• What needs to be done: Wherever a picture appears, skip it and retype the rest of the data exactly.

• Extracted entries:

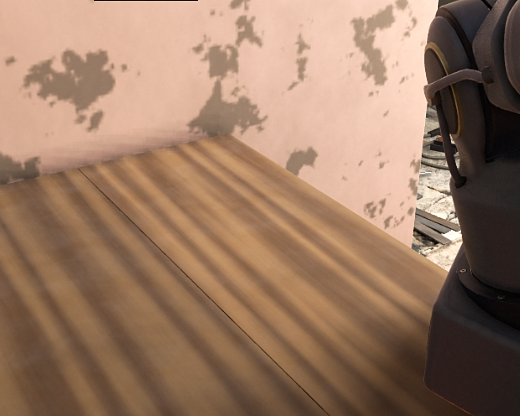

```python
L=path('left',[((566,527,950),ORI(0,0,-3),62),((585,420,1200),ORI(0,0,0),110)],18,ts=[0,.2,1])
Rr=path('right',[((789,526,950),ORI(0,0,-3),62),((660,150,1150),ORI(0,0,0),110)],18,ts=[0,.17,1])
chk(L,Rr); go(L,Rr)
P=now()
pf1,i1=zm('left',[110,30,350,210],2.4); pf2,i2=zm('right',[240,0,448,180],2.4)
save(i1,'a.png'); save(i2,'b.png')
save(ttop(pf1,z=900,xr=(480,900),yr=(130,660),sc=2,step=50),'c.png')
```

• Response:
```python
L=path('left',[((566,527,950),ORI(0,0,-3),62),((585,420,1200),ORI(0,0,0),110)],18,ts=[0,.2,1])
Rr=path('right',[((789,526,950),ORI(0,0,-3),62),((660,150,1150),ORI(0,0,0),110)],18,ts=[0,.17,1])
chk(L,Rr); go(L,Rr)
P=now()
pf1,i1=zm('left',[110,30,350,210],2.4); pf2,i2=zm('right',[240,0,448,180],2.4)
save(i1,'a.png'); save(i2,'b.png')
save(ttop(pf1,z=900,xr=(480,900),yr=(130,660),sc=2,step=50),'c.png')
```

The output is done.